Grodek
Co-production with the Salzburg Mozarteum University,
Department of Acting, Direction, Stage Design World premiereABOUT THE PRODUCTION
August 1914. The outbreak of war is celebrated enthusiastically. To many it appears as a cleansing shower heralding a new age. This is the view of the young Maximilian Roth who volunteers for military service. He is in his second year studying trombone at the Mozarteum. Twentytwo years old. The same age as many current Mozarteum students. Maximilian is injured, loses a leg and returns to Salzburg in November 1916 in more sober mood. How will he deal with this experience? What course will the rest of his life take?
August 1914 fundamentally changes the life of not only Maximilian Roth. For an entire generation the beginning of the war marks a formative point in their biography. Practically nothing will remain as it was before. This is true not only of the soldiers. Noone could escape from ‘the formative catastrophe of the 20th century’.
8th August 2014, the day of the premiere, is 36,566 days after shots were fired at Sarajevo.

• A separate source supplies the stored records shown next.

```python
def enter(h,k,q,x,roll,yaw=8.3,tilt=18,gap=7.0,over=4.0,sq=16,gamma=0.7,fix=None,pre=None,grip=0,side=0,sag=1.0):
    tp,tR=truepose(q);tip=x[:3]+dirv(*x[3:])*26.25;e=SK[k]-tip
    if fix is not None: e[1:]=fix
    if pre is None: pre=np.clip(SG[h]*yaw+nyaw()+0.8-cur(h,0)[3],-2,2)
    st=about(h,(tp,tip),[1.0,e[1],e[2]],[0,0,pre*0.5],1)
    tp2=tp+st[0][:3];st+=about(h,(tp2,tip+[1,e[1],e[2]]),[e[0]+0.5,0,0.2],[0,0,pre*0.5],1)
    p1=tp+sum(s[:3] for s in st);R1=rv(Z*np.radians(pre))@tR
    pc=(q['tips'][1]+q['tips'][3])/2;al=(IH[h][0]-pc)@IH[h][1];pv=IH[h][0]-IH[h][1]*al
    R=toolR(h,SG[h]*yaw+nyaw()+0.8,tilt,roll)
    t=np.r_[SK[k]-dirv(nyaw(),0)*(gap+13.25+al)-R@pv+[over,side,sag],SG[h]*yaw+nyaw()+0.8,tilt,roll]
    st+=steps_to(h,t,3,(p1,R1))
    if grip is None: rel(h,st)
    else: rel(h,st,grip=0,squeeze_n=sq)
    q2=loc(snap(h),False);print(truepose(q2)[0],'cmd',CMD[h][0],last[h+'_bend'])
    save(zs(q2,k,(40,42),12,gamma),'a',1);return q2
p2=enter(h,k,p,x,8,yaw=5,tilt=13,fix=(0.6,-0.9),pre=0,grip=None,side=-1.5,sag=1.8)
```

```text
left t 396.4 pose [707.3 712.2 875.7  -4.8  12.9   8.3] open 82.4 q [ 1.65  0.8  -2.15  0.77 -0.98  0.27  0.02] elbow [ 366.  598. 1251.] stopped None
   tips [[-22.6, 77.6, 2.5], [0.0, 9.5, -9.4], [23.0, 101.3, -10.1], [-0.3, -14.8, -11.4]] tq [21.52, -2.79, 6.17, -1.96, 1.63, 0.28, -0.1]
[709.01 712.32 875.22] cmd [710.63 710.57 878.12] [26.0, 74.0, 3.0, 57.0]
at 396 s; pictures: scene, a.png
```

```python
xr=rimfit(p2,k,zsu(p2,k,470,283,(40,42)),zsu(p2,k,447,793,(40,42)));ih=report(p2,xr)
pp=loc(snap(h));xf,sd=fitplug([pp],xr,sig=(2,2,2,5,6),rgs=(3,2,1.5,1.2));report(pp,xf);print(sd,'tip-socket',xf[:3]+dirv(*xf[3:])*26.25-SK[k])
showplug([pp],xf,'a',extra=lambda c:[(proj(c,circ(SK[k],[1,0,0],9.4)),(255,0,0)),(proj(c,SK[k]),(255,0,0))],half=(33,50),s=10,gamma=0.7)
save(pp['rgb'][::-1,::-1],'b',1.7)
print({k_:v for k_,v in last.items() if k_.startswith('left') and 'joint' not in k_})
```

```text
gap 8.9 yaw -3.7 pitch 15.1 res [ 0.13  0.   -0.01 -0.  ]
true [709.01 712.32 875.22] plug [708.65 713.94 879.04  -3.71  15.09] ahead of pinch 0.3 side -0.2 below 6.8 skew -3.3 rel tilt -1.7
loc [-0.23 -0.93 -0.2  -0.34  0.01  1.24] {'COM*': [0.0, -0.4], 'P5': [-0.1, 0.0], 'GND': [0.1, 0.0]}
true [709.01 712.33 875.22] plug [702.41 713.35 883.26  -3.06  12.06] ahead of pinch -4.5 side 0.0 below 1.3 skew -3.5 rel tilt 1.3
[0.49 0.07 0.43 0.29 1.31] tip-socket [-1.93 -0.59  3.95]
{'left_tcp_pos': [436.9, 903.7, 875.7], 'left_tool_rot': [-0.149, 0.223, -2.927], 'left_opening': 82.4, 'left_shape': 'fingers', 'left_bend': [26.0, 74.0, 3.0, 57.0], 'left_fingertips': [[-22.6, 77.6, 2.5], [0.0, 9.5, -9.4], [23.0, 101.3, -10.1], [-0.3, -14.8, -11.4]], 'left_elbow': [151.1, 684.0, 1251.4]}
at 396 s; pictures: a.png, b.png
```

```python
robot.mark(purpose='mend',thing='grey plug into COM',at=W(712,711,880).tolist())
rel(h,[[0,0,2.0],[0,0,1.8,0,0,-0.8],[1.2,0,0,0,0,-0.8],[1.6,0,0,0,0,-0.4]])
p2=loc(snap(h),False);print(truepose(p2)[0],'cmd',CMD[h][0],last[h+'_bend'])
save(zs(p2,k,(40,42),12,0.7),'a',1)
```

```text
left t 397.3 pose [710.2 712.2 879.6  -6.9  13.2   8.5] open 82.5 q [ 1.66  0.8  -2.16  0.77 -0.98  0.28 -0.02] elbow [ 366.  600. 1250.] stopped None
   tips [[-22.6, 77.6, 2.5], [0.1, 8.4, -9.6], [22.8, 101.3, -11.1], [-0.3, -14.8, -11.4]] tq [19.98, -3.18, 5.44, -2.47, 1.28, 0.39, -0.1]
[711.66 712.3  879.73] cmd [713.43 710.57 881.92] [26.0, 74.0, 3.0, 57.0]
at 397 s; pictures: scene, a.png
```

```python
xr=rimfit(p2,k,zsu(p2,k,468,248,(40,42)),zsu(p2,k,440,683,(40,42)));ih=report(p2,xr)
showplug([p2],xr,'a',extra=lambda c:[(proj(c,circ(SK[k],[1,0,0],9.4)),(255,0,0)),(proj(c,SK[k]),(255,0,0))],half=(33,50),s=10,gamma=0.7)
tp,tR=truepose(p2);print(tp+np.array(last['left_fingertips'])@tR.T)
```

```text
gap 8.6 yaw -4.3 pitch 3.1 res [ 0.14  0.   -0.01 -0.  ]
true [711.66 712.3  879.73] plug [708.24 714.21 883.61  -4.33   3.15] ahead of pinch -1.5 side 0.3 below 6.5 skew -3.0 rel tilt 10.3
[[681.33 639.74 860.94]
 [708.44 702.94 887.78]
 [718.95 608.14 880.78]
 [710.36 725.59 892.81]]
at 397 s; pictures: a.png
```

To mark this occasion a group of young actors, directors and designers who are current Mozarteum students, working here under the mentorship of Hans-Werner Kroesinger, invite us to join them on an expedition into the past. In a performance installation taking place in a number of spaces including the former Franz Josef Barracks and the Theater im KunstQuartier, they present a panorama of the generation of men and women from Salzburg who were the age they are now in 1914. They could have been their great-grandparents.
The evening looks beyond well-established historical facts to offer insights into the hopes, wishes, fears and disappointments of a whole series of less familiar historical figures; a young brewer, the heir to a sweet shop, music students, an aspiring priest and many others. The young artists will investigate diverse aspects of the topic both individually and in groups over a period of 15 months, realising a range of projects from monologues to installations to acoustic experiences. This is an attempt to reconstruct a space for emotional experience from a distant time, one which with which we hardly have contact any more.
Hans-Werner Kroesinger is one of Germany’s leading documentary theatremakers. With works such as Kindertransporte, Rwanda Revisited, Blackwater, Darfur – Mission Incomplete and Failed States – Somalia, he has been invited to numerous international festivals including Impulse and Politik im Freien Theater. He is currently working with Regine Dura on Battlefield Memory, a project concerning the events of 1914 in Belgrade, Sarajevo and Istanbul commissioned by the Goethe Institut.